The proton relaxation rate, $R_2$, was calculated with the use of a two‐parameter fit of a signal equation $R_2=[{({\text{TE}}_2-{\text{TE}}_1)}^{-1}]*\text{log}[S({\text{TE}}_1)*S{({\text{TE}}_2)}^{-1}]$, and a custom‐built software on the DEC alpha workstation. The values of $R_2$ measured for each dose level were averaged among the pixel values within the region of interest (ROI). The results are shown in Fig. 3. The plot (Fig. 3) of the $R_2$ vs. dose in the calibration vials gave a straight line $(r^2=0.997)$ with a slope of $0.02899{\mathrm{s}}^{-1}{\text{cGy}}^{-1}$ with an intercept of $3.383{\mathrm{s}}^{-1}$. The standard deviation was of the order of less than 5%, except in the highest dose region where it was near 25%. The curve is a linear fit of $R_2$ and the dose from the calibration data. A calibration curve should be generated for each measurement because of variations in temperature, the composition of the gel, and the imaging process.

Figure 3.

The linearity $(r^2=0.997)$ of the gel irradiated by 6‐MV x rays and $R_2$ measured using custom‐built software on a DEC alpha workstation.

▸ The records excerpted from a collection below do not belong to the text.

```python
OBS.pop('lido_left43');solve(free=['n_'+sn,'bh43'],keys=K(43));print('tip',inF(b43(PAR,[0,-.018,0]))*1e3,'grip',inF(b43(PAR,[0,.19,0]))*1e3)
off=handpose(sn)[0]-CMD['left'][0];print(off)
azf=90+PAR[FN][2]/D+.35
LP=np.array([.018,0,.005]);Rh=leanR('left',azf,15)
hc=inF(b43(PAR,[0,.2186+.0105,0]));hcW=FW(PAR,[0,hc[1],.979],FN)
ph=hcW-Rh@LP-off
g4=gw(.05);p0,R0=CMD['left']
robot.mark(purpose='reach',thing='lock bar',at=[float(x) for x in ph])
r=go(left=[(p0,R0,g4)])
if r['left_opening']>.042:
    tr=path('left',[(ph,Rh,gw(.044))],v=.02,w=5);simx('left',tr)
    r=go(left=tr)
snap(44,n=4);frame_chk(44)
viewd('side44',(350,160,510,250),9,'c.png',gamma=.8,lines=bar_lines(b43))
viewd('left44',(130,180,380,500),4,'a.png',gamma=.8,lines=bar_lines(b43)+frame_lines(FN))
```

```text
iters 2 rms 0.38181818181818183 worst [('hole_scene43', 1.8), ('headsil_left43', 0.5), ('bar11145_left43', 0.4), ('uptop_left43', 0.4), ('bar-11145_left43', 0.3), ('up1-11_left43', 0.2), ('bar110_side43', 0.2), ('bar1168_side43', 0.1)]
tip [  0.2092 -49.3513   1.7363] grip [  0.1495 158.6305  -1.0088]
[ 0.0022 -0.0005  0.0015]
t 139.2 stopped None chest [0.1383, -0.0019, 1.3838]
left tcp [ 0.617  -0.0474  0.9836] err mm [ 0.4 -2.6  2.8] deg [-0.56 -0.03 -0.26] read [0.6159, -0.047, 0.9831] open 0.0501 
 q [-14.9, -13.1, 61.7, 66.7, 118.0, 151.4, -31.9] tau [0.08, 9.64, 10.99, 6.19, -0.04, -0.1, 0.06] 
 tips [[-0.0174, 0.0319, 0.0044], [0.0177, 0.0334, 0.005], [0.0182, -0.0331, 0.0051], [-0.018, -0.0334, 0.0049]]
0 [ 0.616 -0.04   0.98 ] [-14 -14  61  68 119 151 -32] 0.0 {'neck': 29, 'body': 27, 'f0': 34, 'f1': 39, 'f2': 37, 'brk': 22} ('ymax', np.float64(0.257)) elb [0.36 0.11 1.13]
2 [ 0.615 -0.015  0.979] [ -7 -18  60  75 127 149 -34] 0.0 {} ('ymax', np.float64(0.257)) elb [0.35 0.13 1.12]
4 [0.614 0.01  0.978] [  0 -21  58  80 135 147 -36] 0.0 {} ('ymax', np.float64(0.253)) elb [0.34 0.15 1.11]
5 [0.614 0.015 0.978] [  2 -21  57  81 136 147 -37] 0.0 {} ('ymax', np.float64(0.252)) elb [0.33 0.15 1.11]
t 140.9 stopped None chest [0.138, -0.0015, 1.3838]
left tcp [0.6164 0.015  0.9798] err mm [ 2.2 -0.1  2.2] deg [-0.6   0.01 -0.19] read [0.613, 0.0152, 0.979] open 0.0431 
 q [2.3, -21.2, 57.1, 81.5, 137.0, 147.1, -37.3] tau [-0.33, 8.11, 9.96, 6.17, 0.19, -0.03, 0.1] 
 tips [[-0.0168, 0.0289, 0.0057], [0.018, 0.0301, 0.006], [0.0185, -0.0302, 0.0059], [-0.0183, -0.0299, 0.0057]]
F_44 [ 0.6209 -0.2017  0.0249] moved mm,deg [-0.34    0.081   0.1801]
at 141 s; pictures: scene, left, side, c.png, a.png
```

The signals at each pixel position from the images at two different TE values were converted to $R_2$ at that pixel through a custom‐built computer program on the alpha workstation. Then the $R_2$ value was converted to dose using the calibration curve, resulting a dose image (Fig. 4). Such images give both direct visual information of the dose distribution and the absolute dose values. The spatial resolution is 0.3 mm for each pixel. Figure 4 also shows MR artifacts created at the interfaces of different materials (gel and air) due to the differences in chemical shifts and magnetic susceptibilities. Therefore, the use of gel dosimetry for surface regions is not recommended. After completion of the dose conversion process, depth doses and isodose lines of the Ru‐106 eye plaque were generated. The depth doses in the region of 2 to 7.5 mm from the surface of the eye phantom are depicted in Fig. 5. Figure 6 shows the isodose lines (90% represents dose rate of 4.5 cGy/min, i.e. pixel value of 270 cGy for 60 min of irradiation). To reduce the noises and artifacts in the dose array, the dose threshold was set to 300 since any pixel with value larger than 300 cGy could be considered as noise.

Figure 4.

Spatial radiation dose reconstruction from MR signals with custom‐built software on a DEC alpha workstation. The five vials were irradiated to four dose levels (0, 100, 200, and 300 cGy).

Figure 5.

Depth doses of Ru‐106 eye plaque (dose rate vs. distance from surface) generated by the BANG gel.

Figure 6.

(Color) To reduce the noises and artifacts in the dose array, the dose threshold was set to 300. If the pixel value is 300, it means 300 cGy. The gel was irradiated for 60 min, hence the dose rate should be 5 cGy/min; 90% is 4.5 cGy/min; 80% is 4 cGy/min, respectively.

CONCLUSIONS

Although the BANG polymer gel dosimetry is somewhat expensive, it provides the ability to map the 3D dose distribution with high spatial resolution. Besides depending on the actual performance of the MR imager, the overall uncertainty in the calculated $R_2$ values is highly affected by the environmental temperature, light, and oxygen during the experiment. It is necessary to keep the phantom and vials at the same environment throughout the experiment in order to determine the dose quantitatively. During irradiation of the calibration vials, the use of bolus material instead of water as medium provides an excellent temperature control, which reduces the differences between the measured dose and the predicted dose in the phantom.